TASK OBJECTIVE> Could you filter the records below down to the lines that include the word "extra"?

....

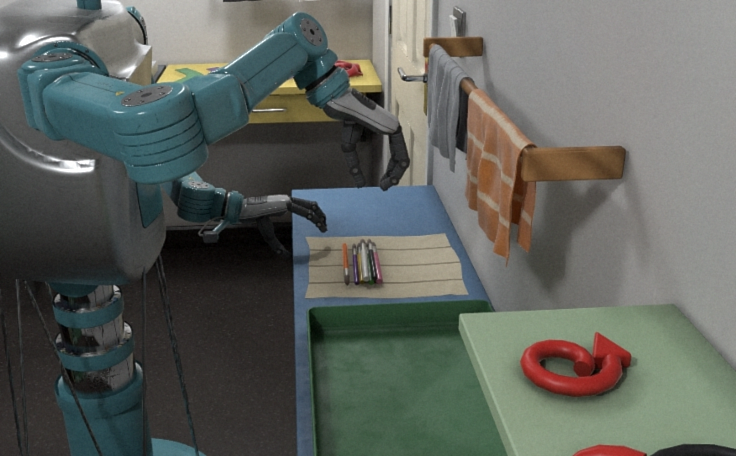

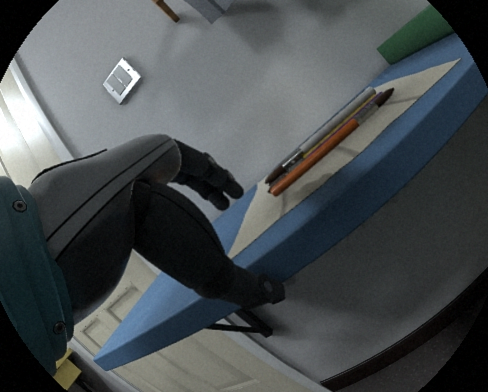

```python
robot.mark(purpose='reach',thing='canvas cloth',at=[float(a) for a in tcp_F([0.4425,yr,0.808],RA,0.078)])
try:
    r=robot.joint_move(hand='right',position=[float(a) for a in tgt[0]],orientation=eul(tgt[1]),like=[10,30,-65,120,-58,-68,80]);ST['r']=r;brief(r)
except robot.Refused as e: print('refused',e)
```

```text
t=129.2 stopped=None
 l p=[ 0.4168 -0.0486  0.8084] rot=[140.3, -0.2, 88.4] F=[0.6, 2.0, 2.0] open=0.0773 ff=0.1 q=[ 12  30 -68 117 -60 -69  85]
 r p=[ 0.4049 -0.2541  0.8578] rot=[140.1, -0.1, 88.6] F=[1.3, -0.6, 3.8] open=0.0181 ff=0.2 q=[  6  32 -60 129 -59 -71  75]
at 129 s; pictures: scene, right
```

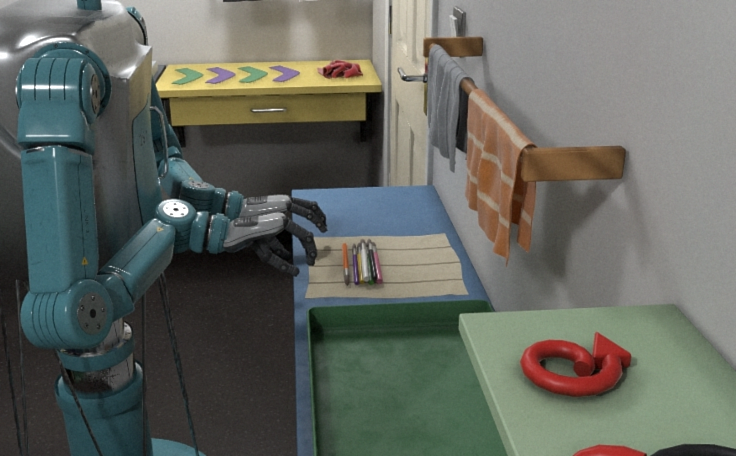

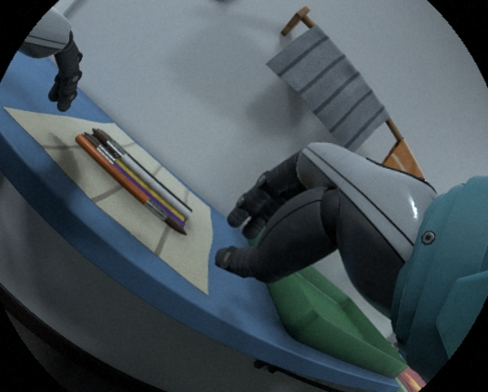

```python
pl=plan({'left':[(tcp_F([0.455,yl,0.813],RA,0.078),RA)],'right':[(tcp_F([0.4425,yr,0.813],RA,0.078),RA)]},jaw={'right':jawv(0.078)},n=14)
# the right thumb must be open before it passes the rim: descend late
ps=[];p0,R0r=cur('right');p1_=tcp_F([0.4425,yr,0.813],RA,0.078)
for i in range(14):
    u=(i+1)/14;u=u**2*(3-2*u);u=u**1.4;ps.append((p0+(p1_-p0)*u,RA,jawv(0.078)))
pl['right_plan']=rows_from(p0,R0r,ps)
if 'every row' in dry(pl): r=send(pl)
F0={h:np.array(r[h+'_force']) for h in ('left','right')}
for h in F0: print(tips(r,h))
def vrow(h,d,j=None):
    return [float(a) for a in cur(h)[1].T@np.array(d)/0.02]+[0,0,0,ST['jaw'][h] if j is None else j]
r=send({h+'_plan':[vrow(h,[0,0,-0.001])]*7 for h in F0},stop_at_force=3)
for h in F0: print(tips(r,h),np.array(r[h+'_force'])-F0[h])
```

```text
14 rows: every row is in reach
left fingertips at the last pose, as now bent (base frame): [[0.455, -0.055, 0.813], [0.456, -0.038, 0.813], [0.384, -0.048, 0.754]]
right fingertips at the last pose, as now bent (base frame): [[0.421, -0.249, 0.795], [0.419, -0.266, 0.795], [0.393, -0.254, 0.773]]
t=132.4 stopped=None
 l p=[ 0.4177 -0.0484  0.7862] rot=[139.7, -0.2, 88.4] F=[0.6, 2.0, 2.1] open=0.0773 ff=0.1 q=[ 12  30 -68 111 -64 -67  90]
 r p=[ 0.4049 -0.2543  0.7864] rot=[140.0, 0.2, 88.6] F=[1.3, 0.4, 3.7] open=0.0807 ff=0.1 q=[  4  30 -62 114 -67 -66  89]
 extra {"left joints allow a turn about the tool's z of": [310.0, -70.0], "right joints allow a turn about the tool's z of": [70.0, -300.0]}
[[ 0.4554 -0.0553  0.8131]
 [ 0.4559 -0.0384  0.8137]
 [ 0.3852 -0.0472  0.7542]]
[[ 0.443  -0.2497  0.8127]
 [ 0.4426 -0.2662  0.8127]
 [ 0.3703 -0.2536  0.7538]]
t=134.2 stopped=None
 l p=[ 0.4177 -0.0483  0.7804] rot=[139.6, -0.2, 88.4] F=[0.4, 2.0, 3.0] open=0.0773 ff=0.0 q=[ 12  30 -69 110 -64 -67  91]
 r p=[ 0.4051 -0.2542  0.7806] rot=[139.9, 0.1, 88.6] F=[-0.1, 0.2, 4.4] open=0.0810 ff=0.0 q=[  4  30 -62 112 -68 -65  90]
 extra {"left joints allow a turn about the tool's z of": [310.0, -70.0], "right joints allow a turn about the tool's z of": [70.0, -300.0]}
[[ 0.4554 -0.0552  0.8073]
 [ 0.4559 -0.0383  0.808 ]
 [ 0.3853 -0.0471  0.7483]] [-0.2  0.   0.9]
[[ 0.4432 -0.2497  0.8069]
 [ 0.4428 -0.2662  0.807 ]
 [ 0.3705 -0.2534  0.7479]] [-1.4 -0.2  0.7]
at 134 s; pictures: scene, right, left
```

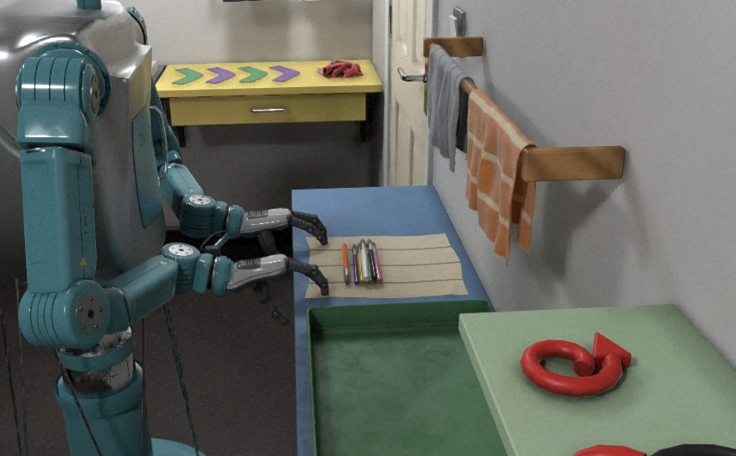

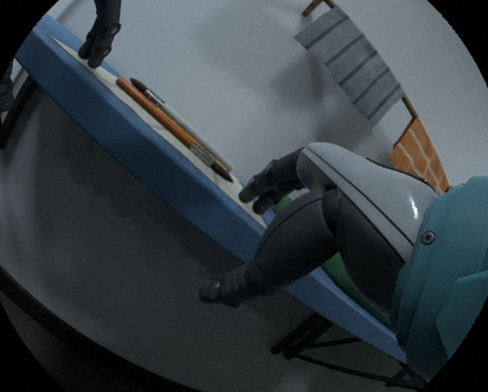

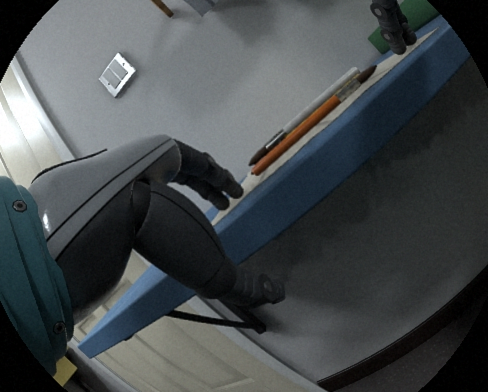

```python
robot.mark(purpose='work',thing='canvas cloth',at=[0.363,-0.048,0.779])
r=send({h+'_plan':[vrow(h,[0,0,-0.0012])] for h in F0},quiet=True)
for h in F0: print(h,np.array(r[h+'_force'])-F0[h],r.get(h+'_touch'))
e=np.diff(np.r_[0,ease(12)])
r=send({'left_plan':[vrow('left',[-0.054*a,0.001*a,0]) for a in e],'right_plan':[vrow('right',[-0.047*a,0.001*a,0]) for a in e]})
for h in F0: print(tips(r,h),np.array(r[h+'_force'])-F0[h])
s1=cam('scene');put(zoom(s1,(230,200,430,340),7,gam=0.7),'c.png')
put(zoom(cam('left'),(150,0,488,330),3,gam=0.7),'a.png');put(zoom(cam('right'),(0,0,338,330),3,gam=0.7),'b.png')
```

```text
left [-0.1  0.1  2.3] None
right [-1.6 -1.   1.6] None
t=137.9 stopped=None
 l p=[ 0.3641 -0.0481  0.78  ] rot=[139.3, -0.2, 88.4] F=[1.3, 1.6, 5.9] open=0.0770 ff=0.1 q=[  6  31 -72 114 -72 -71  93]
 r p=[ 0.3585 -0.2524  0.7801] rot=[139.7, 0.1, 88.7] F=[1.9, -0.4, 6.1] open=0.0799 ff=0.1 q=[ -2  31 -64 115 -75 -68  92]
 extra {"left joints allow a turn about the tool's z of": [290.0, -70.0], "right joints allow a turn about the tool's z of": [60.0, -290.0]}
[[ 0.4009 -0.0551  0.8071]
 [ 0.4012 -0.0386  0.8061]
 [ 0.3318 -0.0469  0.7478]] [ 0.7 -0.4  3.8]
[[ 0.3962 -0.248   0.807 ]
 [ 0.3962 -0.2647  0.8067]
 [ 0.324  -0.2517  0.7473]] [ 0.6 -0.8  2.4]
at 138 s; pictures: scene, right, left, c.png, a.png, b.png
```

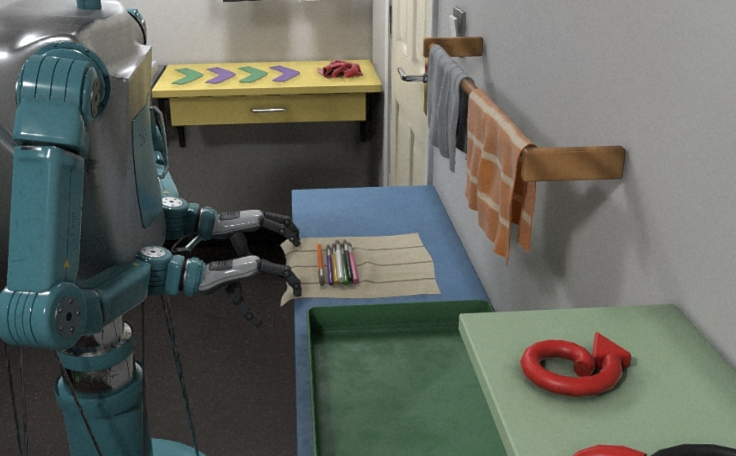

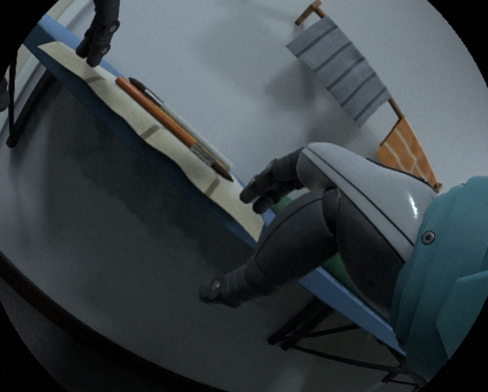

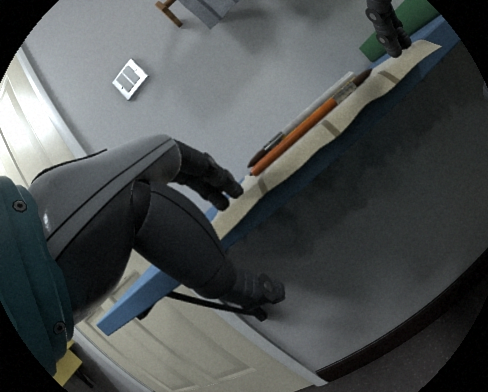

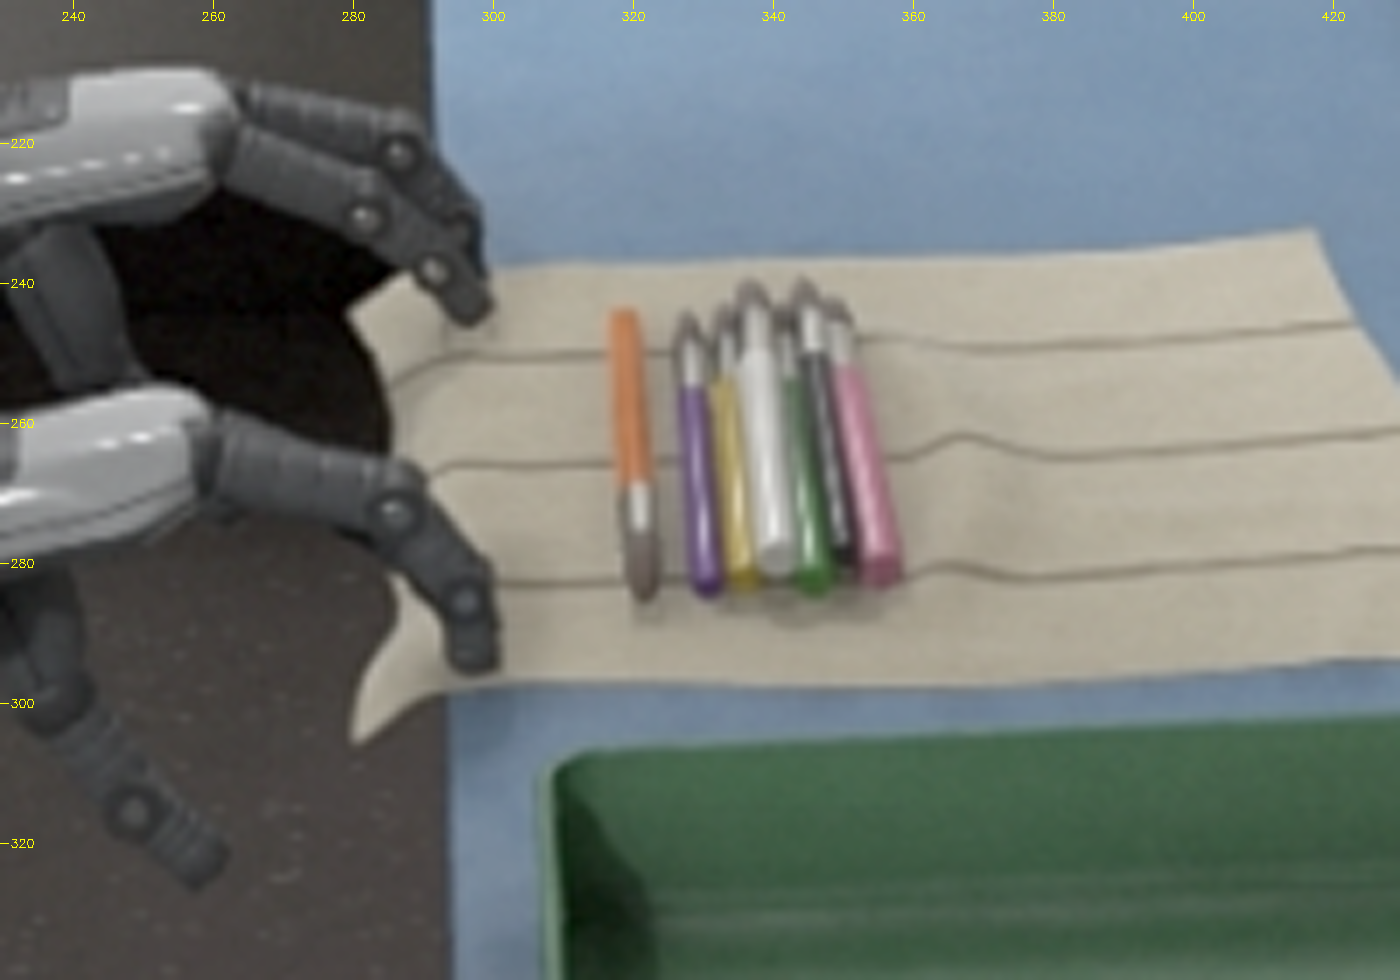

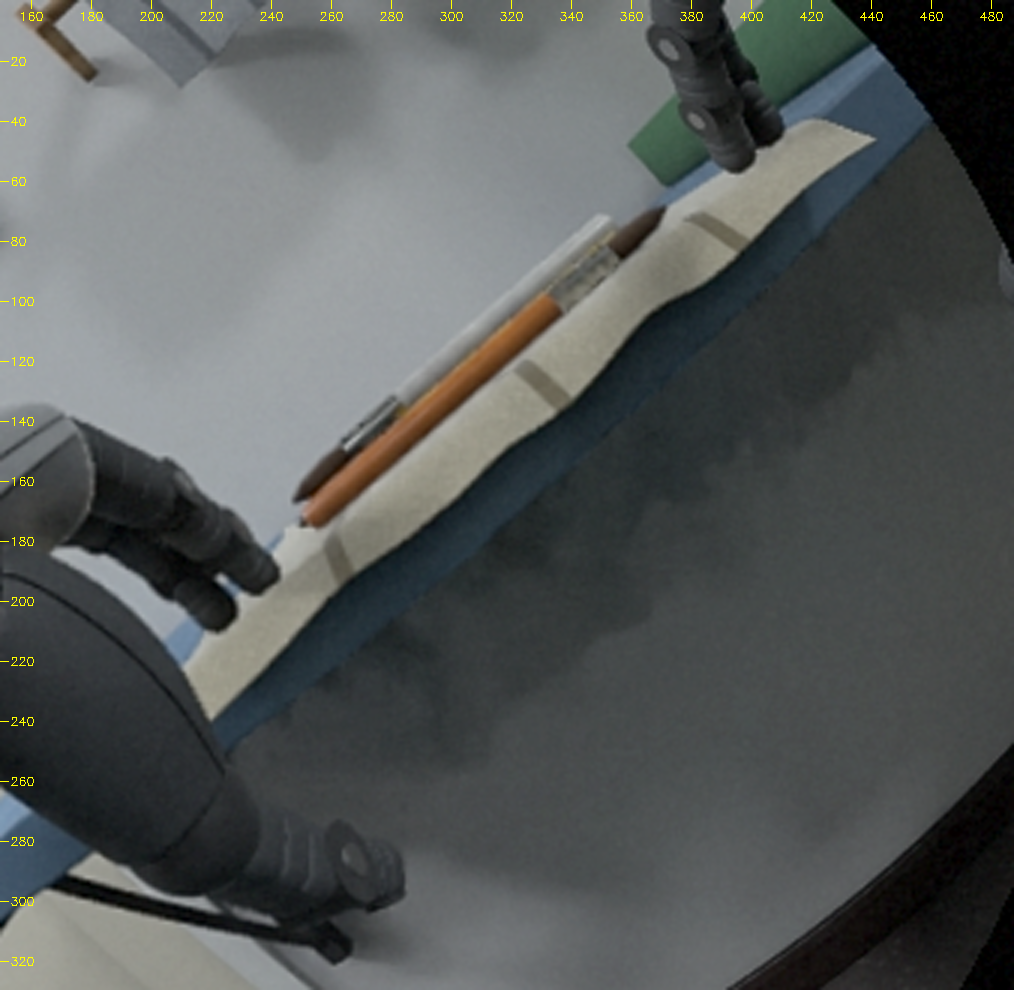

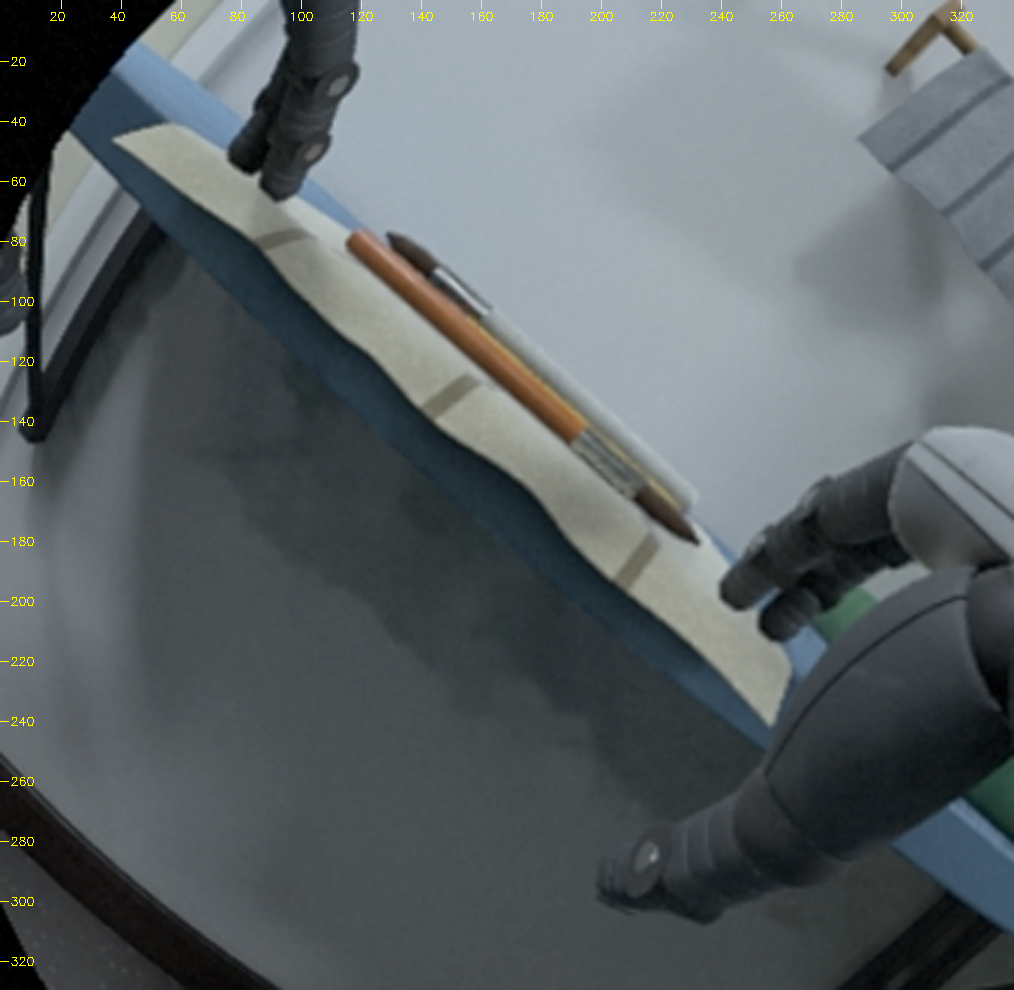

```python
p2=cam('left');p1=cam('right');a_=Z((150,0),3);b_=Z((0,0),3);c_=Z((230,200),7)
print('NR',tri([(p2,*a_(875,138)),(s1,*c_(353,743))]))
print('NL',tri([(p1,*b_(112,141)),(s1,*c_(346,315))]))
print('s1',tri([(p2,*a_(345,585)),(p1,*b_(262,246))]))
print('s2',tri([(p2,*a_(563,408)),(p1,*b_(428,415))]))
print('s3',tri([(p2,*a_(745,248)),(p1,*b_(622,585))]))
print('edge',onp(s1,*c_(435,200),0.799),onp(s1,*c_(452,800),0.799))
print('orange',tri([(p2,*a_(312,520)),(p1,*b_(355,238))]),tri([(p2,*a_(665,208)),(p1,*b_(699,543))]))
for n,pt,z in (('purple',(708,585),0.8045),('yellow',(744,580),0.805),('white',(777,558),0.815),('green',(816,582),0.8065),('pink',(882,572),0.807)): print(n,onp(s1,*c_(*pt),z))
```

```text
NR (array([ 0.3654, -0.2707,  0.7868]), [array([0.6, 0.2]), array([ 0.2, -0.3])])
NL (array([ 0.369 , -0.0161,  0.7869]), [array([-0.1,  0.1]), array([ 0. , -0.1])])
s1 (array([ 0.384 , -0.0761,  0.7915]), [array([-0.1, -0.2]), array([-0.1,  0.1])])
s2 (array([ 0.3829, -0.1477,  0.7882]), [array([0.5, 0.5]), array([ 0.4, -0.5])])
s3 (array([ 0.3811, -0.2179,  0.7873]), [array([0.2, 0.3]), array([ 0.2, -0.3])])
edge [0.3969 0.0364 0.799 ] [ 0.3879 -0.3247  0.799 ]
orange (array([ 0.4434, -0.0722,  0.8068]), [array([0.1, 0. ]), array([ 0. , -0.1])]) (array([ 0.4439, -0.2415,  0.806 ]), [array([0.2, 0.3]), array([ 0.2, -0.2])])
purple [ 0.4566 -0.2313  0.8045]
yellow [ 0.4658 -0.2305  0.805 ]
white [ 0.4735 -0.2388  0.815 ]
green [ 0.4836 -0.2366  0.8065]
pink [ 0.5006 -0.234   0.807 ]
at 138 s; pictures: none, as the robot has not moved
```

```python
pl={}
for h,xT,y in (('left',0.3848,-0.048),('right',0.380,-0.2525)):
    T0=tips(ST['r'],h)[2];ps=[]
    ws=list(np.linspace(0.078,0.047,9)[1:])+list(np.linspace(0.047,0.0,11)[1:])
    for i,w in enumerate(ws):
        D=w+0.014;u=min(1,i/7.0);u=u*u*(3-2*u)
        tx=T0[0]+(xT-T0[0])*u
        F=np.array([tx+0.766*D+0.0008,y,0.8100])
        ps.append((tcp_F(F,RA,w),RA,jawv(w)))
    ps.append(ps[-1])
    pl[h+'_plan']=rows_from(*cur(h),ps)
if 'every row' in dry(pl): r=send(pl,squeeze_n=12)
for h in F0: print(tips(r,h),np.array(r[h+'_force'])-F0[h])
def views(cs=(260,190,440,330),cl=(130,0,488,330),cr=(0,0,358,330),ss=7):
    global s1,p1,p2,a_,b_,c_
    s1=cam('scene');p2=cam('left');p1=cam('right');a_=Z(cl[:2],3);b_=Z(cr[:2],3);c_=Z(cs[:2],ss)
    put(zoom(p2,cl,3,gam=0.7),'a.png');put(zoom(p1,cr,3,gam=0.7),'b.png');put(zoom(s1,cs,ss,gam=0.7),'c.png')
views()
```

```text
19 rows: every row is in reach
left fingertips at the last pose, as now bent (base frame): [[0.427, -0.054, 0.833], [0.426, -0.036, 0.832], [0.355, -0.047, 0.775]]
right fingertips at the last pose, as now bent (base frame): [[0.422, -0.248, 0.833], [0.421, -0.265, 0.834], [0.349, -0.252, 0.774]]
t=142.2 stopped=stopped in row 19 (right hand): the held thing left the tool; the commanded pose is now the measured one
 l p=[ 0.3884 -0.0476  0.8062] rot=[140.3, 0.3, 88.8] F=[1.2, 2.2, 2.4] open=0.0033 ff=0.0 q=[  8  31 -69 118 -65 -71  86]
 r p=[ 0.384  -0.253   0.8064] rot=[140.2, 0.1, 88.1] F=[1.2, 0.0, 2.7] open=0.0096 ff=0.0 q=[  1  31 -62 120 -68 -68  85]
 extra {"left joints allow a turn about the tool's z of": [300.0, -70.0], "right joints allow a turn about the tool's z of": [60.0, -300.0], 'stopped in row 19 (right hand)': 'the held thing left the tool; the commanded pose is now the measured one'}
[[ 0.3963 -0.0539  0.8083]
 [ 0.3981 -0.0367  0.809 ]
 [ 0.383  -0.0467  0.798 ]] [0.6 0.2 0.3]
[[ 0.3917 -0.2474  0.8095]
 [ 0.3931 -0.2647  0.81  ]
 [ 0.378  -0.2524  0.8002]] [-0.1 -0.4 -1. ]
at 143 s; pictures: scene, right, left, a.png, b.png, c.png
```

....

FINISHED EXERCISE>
 extra {"left joints allow a turn about the tool's z of": [310.0, -70.0], "right joints allow a turn about the tool's z of": [70.0, -300.0]}
 extra {"left joints allow a turn about the tool's z of": [310.0, -70.0], "right joints allow a turn about the tool's z of": [70.0, -300.0]}
 extra {"left joints allow a turn about the tool's z of": [290.0, -70.0], "right joints allow a turn about the tool's z of": [60.0, -290.0]}
 extra {"left joints allow a turn about the tool's z of": [300.0, -70.0], "right joints allow a turn about the tool's z of": [60.0, -300.0], 'stopped in row 19 (right hand)': 'the held thing left the tool; the commanded pose is now the measured one'}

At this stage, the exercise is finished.